Çılgınlığı bilmeden aklın sınırları son derece can sıkıcı. Kabul edilemez. Yetersiz.

Aklın dünyası dışında başka şeyler olmalıydı. Ben çılgınlık dünyasının en derin, en uzun, en sonsuz yolculuğunu yaptım. En acı veren yolculuğu. Tüm öbür acılar, akıldan çılgınlığa geçişle karşılaştırıldığında kabul edilir. Çılgınlık yoluyla kurtuluşumu ne büyük bir cesaretle tamamladım, tüm acılardan, tüm gövdelerden, güneşlerden, ana-babalardan ve çocuklardan, güvenden ve güvensizlikten, tüm düzenlerden.

Düzen ve güven kadar ürkütücü bir şey yoktur. Hiçbir şey. Hiçbir korku... Aklını en acı olana, en derine, en sonsuza atmışsan korkma. Ne sessizlikten, ne dolunaydan, ne ölümlülükten, ne ölümsüzlükten, ne seslerden, ne gün doğuşundan, ne gün batışından. Sakin ol. Öylece dur. Yaşamdan geç. Anlamsız konuşmaları dinle, galerileri gez,kahvelere otur- artık hiçbir yerdesin.

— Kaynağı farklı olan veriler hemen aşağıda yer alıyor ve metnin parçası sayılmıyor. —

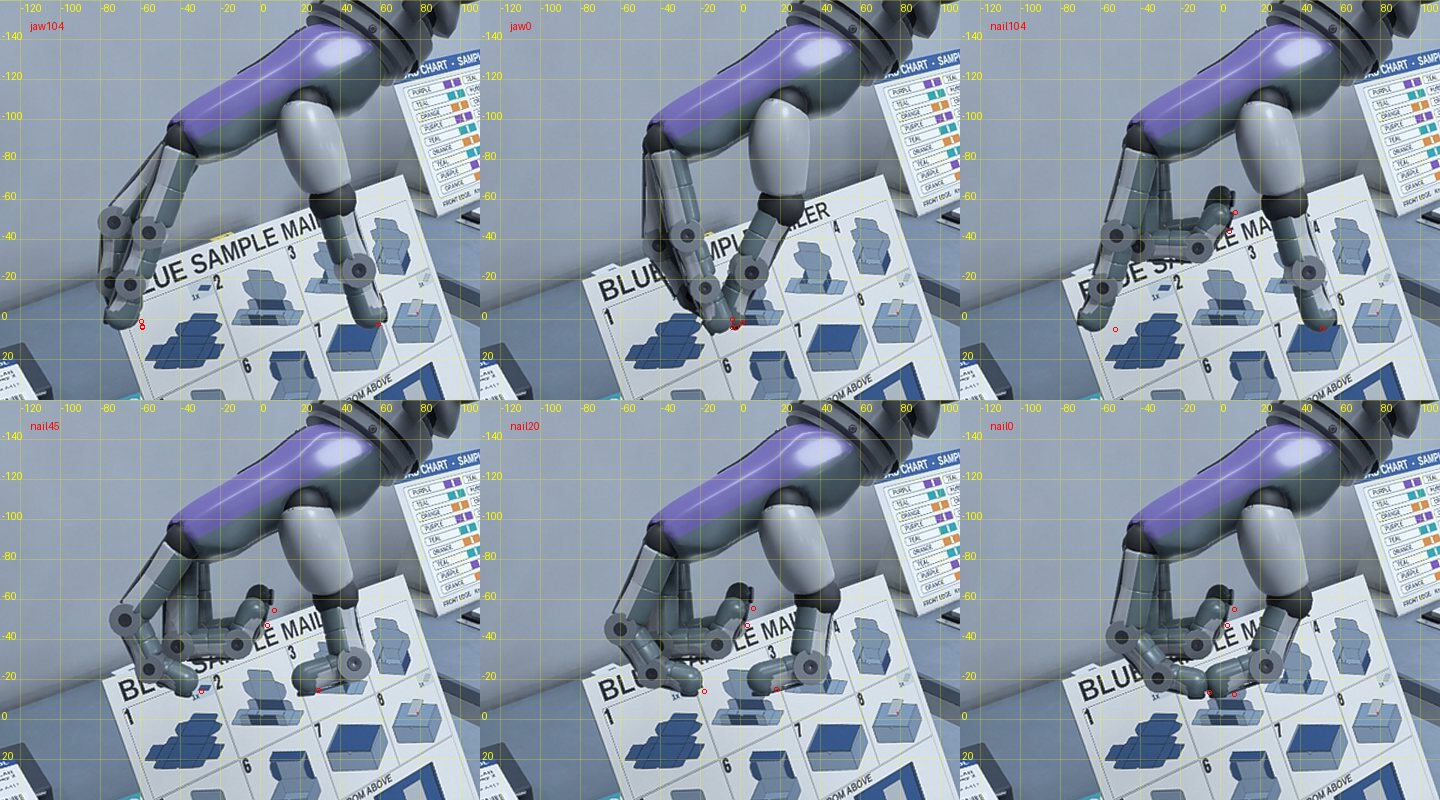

Tüm raylardan git, denizin her türlü grisinin tadını çıkart.Çılgınlığın boyutları yok. Sallanan, boyutsuz bir boşluk. Orada daha yüksek, daha geniş, daha derin algılanıyor, boyut yok. Oluşumunu yaratan spermalara dek geri gidebilir düşüncen. Kendi embriyonluğunu anımsayabilirsin, annenin karnında geçirdiğin ayları, orada kalıp gün ışığı görmek istemeyişini. Çılgınlığın evreninde yükselmeye başladığın anlar ne büyük acı verir. Gövdenin ayrıdığı anlar.

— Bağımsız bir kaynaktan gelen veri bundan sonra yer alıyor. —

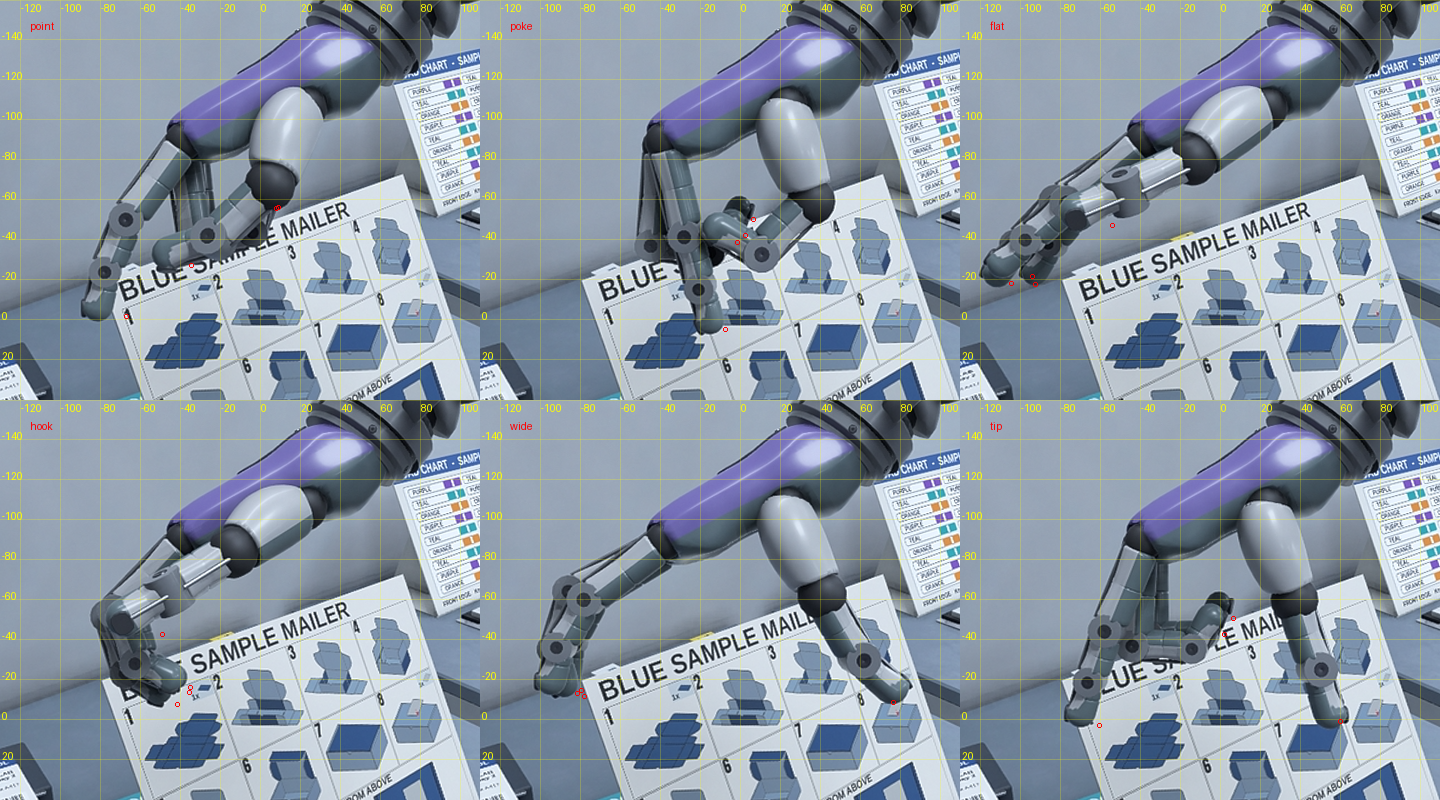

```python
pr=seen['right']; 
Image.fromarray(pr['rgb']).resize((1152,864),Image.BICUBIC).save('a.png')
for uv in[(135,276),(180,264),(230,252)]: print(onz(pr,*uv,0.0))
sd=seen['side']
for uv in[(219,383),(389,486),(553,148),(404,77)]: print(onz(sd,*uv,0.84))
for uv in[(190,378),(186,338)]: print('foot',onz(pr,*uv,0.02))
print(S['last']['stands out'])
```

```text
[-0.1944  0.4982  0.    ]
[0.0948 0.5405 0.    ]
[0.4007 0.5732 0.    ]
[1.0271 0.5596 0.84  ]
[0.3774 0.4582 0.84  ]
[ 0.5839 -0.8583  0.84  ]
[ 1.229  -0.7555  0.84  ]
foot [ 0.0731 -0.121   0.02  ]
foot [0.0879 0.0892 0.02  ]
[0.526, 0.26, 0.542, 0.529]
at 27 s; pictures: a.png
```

Otuz yaşım ile kırk arasında ne akıllı ne de çılgındım. Bu ikisinin ötesinde kalıp olup bitene seyirci oldum ve dünyayı kavradığımı sandım. İlk kez gördüm denizlerini. İlk kez güneşin altında yattım. Gecelerinde dolaştım.Bir çocuk bile doğurdum, benim anneme yabancı olduğum gibi o da bana yabancı. Evet dünyayı kavradığımı sandım. Politikası, toplumsal yapıları, sömürenleri, sömürülenleri ile ilgilendim.Ben ne sömüren ne de sömürülendim. Kırk yaşımda başlamam ya da bitirmem gerekeni bitirdiğimi sanıyordum. Bir insan yaşamı kırk yılda olabilir.. Olmalı. Bir ölüm özlemi değil bu. Özlemlerim kalmadı. Ben aslında sürekli özlüyor ve bir özlem durumunda yaşıyorum.. Bu yüzden özlemlerim yok. Yalnız bir kavrama bu. Bütünselliğin kavranması. Bitirilmişliğin. Bir yolculuğun sonu. Başlangıcı olmayan yatay bir yolculuğun sonu. Kendi yuvarladığım çevresinde dönen bir yolculuğun.

Şimdi okunmuş kitapları yeniden okuyorum. Şimdi bildik müzikleri yeniden dinliyorum. Yenmiş yemekleri yeniden yiyiyorum. Sevip yitirdiklerimi yeniden seviyorum. Şimdi uykusuzluğumu yeniden uyuyorum. Şimdi açlığımla yeniden açıkıyorum.Şimdi gittiğim kentlere yeniden gidiyorum.Şimdi havada uçuyor, raylarda, su yüzeylerinde, yaşama ve ölüme karşı duyduğum aynı umarsamazlıkla dolaşıyorum.Tartışmaları biliyorum. Duyguları. Korkuları. Sözcükleri. Her dili anlıyorum. Anlıyor ama kavrayamıyorum.


Berlin 31 Ekim 1982

“Hiç kimseyle birlikte yaşlanmak istemiyorum. Kendimle bile…”

“İnsanın başkalarına söyledikleri kendi duymak istedikleridir. Sevmesi, sevilmeyi istediği biçimdedir.”